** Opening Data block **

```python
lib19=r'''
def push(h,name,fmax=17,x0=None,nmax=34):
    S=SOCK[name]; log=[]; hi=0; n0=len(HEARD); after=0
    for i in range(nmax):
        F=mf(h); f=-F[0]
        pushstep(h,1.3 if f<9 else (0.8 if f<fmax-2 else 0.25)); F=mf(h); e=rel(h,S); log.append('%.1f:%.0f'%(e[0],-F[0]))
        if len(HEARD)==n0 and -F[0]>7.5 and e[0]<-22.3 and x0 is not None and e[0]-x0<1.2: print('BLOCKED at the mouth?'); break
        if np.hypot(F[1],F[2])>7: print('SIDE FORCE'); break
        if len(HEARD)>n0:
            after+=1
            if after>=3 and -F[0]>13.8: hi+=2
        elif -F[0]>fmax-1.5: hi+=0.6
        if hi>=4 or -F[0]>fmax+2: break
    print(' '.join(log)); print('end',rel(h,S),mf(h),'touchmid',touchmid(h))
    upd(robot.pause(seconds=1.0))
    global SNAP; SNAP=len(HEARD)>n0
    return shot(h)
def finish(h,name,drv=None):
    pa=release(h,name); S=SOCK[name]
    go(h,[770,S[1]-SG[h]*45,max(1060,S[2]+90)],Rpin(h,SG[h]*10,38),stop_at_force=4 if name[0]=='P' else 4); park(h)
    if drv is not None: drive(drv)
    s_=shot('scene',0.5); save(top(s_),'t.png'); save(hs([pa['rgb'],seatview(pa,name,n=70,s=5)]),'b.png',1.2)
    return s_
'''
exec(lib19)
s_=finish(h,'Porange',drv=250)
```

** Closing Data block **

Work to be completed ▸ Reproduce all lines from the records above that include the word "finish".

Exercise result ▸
def finish(h,name,drv=None):
s_=finish(h,'Porange',drv=250)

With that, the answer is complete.